Supongo que a todos solía pasarles lo mismo, y es que no sentía que fuera particularmente buena en algo. Lo bueno, "bueno", era que si se equivocaban al asignarme un trabajo, podía cambiar. En realidad, ellos decidían si se habían equivocado, y te rotaban por diferentes áreas hasta encontrar el oficio justo con tus manos (o tu cabeza).

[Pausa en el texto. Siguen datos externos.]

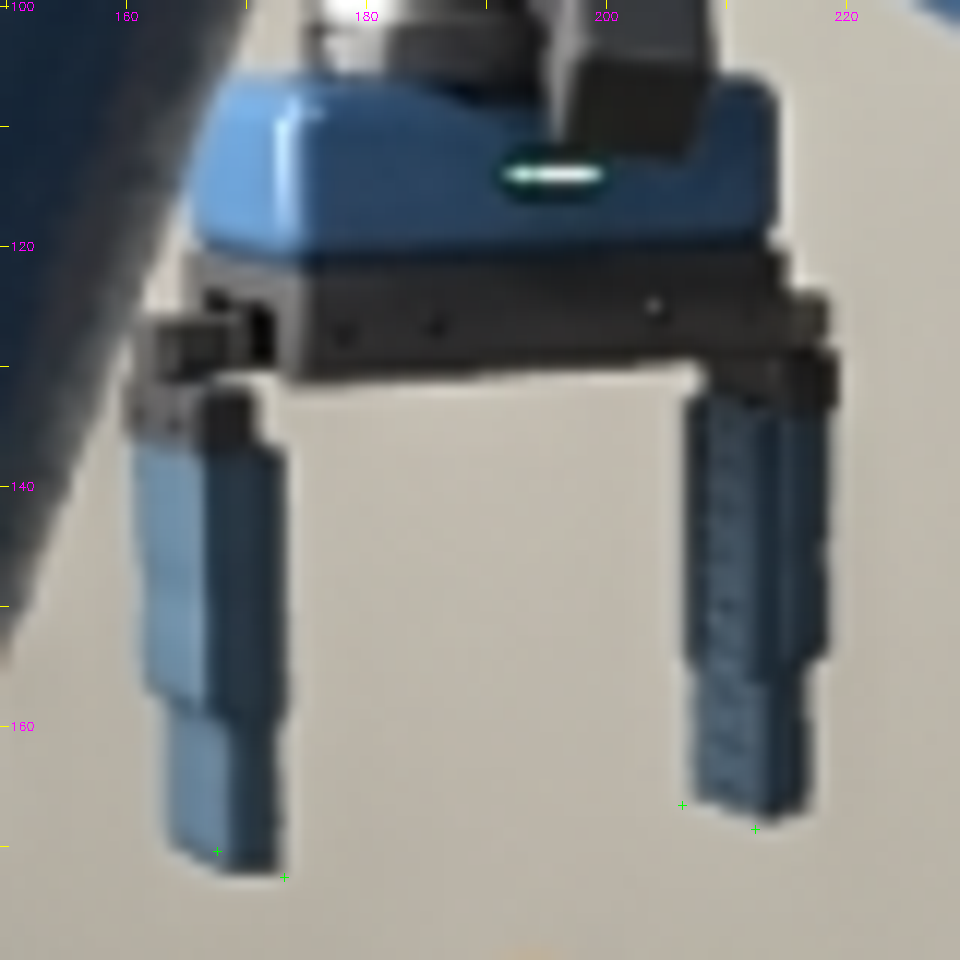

Camino a la plaza, acomodé mi cabello en una cola, al igual que Helen. Aunque mi cola era demasiado diferente a la suya: mientras la mía era de pelo dorado y largo, como de caballo, la suya era de pelo marrón y corto por el frizz. Más bien, seguía siendo incontrolable y único.
—Te saqué un par de medias —dijo mirando sus pies —, las mías se perdieron.
Me sonreí.
— ¿Debajo de la cama? —pregunté.
—No me fijé —admitió, y se acomodó el vestido.
Miré para corroborar cuáles medias eran, y sí: eran las que Dracco y Malina me habían regalado hacía un año, y que tenía que doblar para que se mantuvieran debajo de mis rodillas. Algo que Helen, evidentemente, no tenía que hacer. Y es que estaba sacando la altura de mi padre.
—Josua no vendrá —afirmó mientras buscaba por toda la plataforma en la Plaza de las Arenas.
Josua, el novio (bobo-y-odioso) de mi hermana, hacía ya tres meses. Tonto. Muy tonto.
—Qué lástima... —dije revoleando los ojos.
Ella me devolvió el sarcasmo con una mueca y luego dijo:
—Ahí está Elioth.
Alcé el brazo por no mucho tiempo, ya que siempre nos encontrábamos en la misma esquina. Un chico bastante más alto que los demás, de piel blanca y salpicada en pecas, y con los pelos negros totalmente revueltos, se abría paso entre alumnos de primero.
—Pásame el veneno, que hay invasión de hormigas —dijo esquivando unos cuantos chicos.
—Pensar que así de emocionados estábamos nosotros en nuestro día de admisión —comenté.
Aquel día solía ser especial para toda la escuela: un curso abandonaba el complejo, para cederle su lugar a otro de alumnos de primero.
—Daniel estaba tan emocionado que casi se desmaya —recordó él.
Sonreímos y el camión estacionó a unos cuantos metros.
—Sí, hablando, ¿Daniel? —pregunté.
Nunca me había gustado que mis amigos corrieran el camión. Por lo general, esa era mi tarea.
—Aquí —apareció a mi costado —. Desaparezco unos segundos y ya me extrañas —dijo pasándome el brazo por los hombros.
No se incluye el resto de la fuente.